Oh, it sure is like a pendulum. Barak was ecstatic when a new leader for the Israeli Labor was elected last year – Avi Gabbay. Barak called it a “revolution”. But nothing happened there. Nothing. Just more of the same. In the meanwhile Gabbay has quoted Netanyahu approvingly in saying that the “left has forgotten what it means to be Jewish” and has sold out African Refugees as “infiltrators”.
It can truly be hard to distinguish the Israeli right from the left when people like Barak boast about having “liberated” occupied territories and bemoan that it took the US 65 years to finally recognize Jerusalem as the capital of Israel.

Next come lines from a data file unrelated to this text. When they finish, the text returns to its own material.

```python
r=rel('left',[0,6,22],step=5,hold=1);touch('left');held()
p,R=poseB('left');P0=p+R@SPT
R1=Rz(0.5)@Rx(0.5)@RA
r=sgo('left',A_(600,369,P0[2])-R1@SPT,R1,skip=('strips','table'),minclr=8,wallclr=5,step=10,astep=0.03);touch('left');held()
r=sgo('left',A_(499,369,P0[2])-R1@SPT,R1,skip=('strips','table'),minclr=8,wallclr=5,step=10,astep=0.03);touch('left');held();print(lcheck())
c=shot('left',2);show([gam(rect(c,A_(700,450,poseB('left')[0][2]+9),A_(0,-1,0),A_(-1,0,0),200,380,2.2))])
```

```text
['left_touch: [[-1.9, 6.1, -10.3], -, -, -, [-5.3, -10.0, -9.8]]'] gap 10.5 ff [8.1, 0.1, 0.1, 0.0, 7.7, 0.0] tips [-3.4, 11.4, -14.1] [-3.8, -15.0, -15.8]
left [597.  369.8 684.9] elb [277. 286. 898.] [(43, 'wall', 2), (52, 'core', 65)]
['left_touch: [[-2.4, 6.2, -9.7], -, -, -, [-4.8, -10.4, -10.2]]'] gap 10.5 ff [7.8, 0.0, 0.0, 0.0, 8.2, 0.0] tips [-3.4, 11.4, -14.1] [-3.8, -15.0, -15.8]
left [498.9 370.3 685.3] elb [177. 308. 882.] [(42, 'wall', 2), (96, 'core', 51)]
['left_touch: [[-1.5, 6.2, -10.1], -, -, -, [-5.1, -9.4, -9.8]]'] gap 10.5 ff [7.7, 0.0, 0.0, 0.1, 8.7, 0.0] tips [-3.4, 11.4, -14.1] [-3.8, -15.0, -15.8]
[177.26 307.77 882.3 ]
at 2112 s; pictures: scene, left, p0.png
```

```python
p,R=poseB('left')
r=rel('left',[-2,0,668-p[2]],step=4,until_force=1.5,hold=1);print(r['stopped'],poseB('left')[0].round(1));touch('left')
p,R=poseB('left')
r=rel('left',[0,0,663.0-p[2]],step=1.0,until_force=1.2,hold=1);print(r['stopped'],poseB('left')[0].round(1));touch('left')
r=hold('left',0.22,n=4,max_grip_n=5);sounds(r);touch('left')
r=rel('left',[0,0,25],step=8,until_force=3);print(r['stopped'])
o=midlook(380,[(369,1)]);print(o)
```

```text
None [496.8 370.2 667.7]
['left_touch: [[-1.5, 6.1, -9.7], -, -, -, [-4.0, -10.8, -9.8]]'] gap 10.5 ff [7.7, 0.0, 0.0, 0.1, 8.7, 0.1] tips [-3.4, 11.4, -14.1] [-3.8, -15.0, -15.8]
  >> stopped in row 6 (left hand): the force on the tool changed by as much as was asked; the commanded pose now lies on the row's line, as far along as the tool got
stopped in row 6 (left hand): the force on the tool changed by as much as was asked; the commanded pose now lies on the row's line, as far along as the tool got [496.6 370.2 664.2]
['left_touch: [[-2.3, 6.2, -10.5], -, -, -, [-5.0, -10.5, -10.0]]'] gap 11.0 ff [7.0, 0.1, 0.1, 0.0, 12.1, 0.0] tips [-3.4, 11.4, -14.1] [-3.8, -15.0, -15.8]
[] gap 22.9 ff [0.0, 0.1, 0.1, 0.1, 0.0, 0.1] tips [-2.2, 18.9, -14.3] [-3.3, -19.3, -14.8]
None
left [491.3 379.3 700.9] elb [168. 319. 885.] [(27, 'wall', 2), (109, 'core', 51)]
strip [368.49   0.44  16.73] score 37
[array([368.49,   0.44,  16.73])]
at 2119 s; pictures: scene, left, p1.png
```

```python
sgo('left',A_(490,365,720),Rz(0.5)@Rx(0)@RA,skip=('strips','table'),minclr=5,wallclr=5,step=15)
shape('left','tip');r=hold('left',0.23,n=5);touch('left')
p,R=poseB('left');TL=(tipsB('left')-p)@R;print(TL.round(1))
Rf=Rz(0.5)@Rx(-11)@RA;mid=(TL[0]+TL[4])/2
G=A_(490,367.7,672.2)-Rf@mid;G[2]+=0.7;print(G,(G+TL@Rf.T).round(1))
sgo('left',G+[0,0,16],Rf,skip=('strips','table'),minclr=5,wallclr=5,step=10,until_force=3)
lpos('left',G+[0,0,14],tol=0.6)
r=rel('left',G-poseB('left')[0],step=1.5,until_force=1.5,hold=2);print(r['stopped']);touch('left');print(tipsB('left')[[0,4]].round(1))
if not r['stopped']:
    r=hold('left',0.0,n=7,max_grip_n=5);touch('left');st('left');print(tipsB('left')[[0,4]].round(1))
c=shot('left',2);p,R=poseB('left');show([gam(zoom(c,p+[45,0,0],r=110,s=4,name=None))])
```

Barak’s words about “no one is happy” are essentially what is known in Israel as “shooting and crying”, and it is a very old and typical ‘liberal-Zionist’ strategy. It makes Israel look a bit better, because these Israelis don’t just shoot and celebrate; oh no, they shoot and then they cry. And only the “most moral army in the world” can do that.
To be sure, this “pendulum” of left and right is a pendulum belonging to the old clock called Zionism, which counts the hours, the days and the years of the incremental destruction of Palestine. The pendulum moves right and left, but the clock stays put, as times runs out on Palestinians. Those who really care about Palestinians have simply no time for these games.